Дело Хайдеггера — «французское» дело. Можно с неприязнью относиться к этой формулировке, и я испытываю к ней неприязнь, поскольку в ней содержится, из нее распространяется этакая геофилософия, которая, среди прочего, приходит к нам, возвращается к нам — через Хайдеггера — из нынешнего (и, без сомнения, непоправимого) затмения универсализма эпохи Просвещения. Факт, однако, остается фактом: если «французы» во всем этом чувствительнее других, так потому, что уже очень давно они в лице Рембо, Малларме, Флобера, Пруста, Батая, Арто, Беккета — через то, что они называют «письмом» — свидетельствуют: литература. Еесли говорить только о ней) основной своей целью всегда имела единственно вскрыть, представить словами то, что ускользает от всякого представления, то, что забывается. Это «присутствие», какое бы имя оно ни носило у того или иного, упорствует не столько на границах, сколько в самом сердце представления. Это — безымянное в тайне имен. Нечто забытое, каковое не вытекает из забвения реальности, поскольку ничто никогда и не запоминалось, и каковое можно вспомнить лишь как забытое «до» памяти и забвения и лишь его повторяя.
Его-то за попыткой вписаться в тексты Хайдеггера и уловили «философы» во Франции — как, конечно же, и за ее пределами. Именно так экзистенциализм, феноменология и марксизм и уступили место экзистенпиально-онтологической мысли, «номадической», поскольку она не имеет места, деконструктивной, поскольку парадоксальной.
Я не пытаюсь здесь «объяснить», почему именно на Францию легла ответственность за мысль о внепамятном. Предположить, что «объяснение» допустимо и возможно, — все равно что заранее предполагать, будто оно связано с некоей «политической» историей (что более, нежели просто история), отмеченной обезглавливанием короля.
Чтобы без спешки разъяснить разницу между представительным, поправимым забвением и забвением, которое расстраивает любое представление, не мешало бы совместно перечитать — скрупулезно сохраняя огромные расхождения, разделяющую их несоизмеримость — текст кантовской эстетики и текст фрейдовской метапсихологии. Что, в общем и целом, начал Жак Лакан. Точнее, дерзнуть на утверждение, что вторичное вытеснение так же относится к первичному, как прекрасное к возвышенному.

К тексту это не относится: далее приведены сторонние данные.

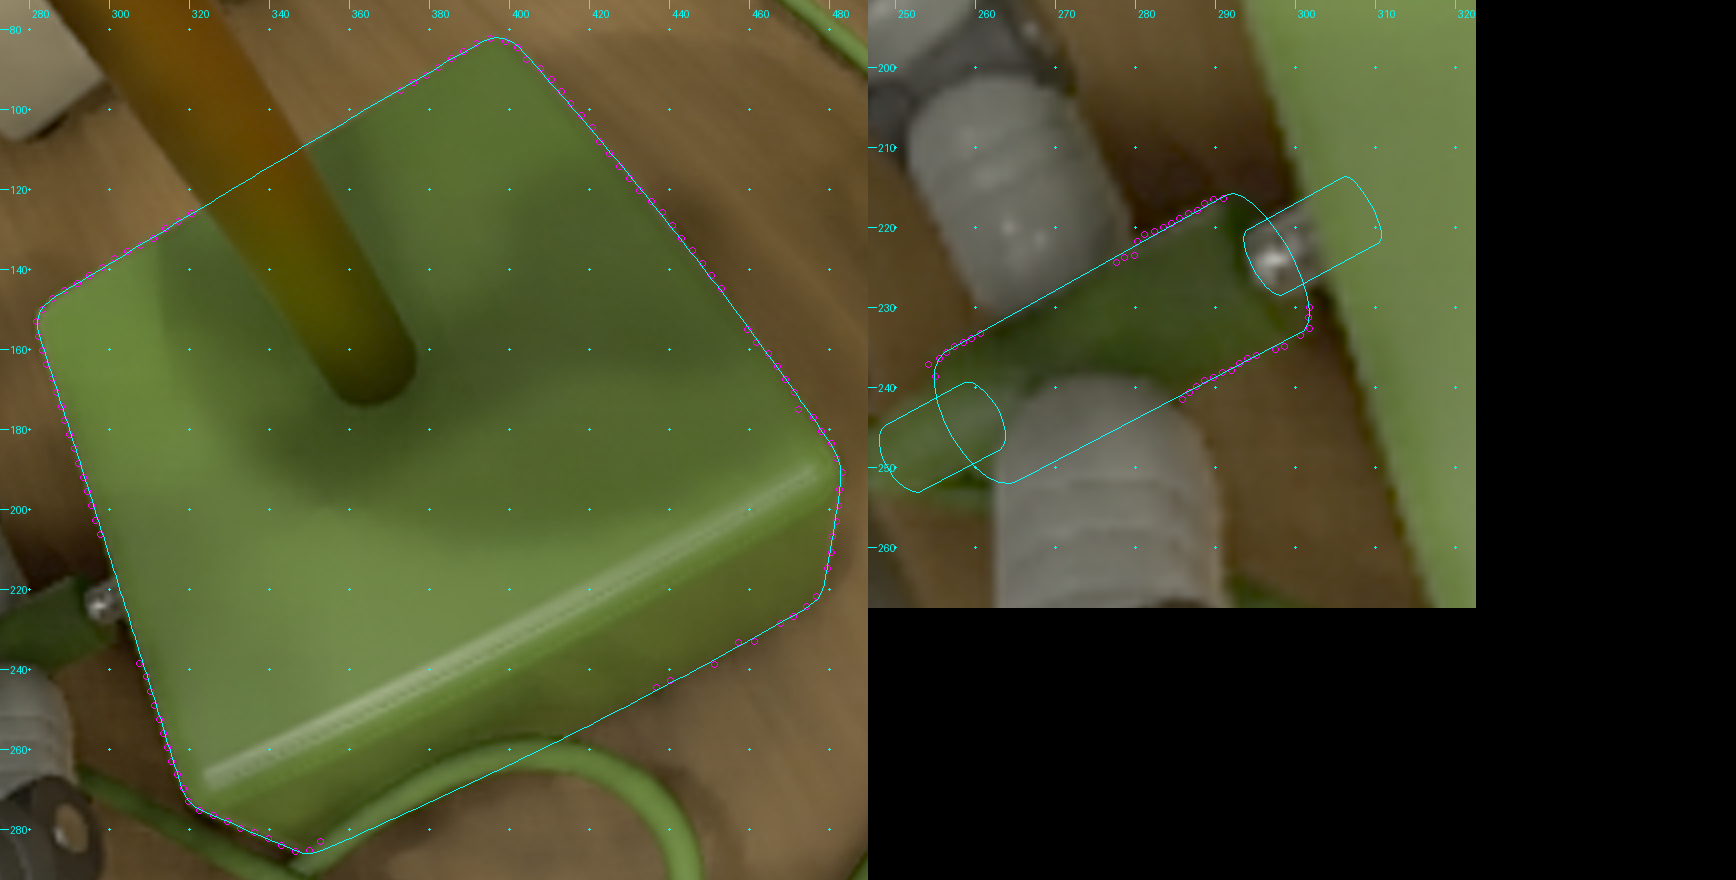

Причем в том, что касается материи или качества кантовской данности или фрейдовского возбуждения, что касается способности к синтезу у Канта и к ассоциации у Фрейда, что касается пространственно-временной формы у одного или «образования» бессознательное-предсознательное у другого и, в частности, что касается того, каким образом кантовское возвышенное или фрейдовское Nachtraglichkeit не поддаются записи в «память», будь то даже и бессознательную.
2
Что касается политик забвения, очевидно, не мешало бы подойти к делу, так сказать, сверху, я хочу сказать, с рассмотрения работы историка. В этой работе задействовано немало воспоминаний. Начать хотя бы со старинной историко-политической мемориальной работы (в эпидиктической речи, надгробном слове) (N.LORAUX I). Не только разоблачая «идеологию», но и подчеркивая, насколько этот мемориал необходим для установления и постоянства сообщества, управляемого этим, тогда столь новым, не имеющим прецедента законом политического равенства. Ибо полис должен в явном виде отказаться от использования мифа для того, чтобы узаконить и свое основание, и свое увековечивание. Для этой цели у него есть только слово, обмениваемое «в среде», здесь и теперь, между равными.
Но что касается забвения, эта память, мемория о мемориале весьма и весьма избирательна, она требует забвения того, что может заставить усомниться в сообществе и его законности. Дело не в том, что она не говорит об этом ни слова, как раз наоборот. Она представляет, может и должна представлять тиранию, разногласия, гражданскую войну, взаимное бесчестие, исполненные ярости и ненависти конфликты.
Она может и должна представлять войну и стасис (N. LORAUX II) в дискурсе (в широком смысле слова; это может быть монумент), каковой одним только представлением, которое он о них производит, их «превозмогает». Что касается природы этого представления, с необходимостью «риторического» в широком смысле слова, при случае даже «поэтического» (по своей сути трагедия тоже есть представление анти-общности, катастрофы), она может быть различной, например, по «жанру», но также и по топосам, тропам, тону, как представление, репрезентация, она обязательно является снятием, возвышением, которое захватывает в двух смыслах этого слова. Скажем на современном жаргоне: которое в двух смыслах привлекает. Любая политизация подразумевает эту вовлеченность, которая оказывается также задержанием, это повышение, которое является снятием.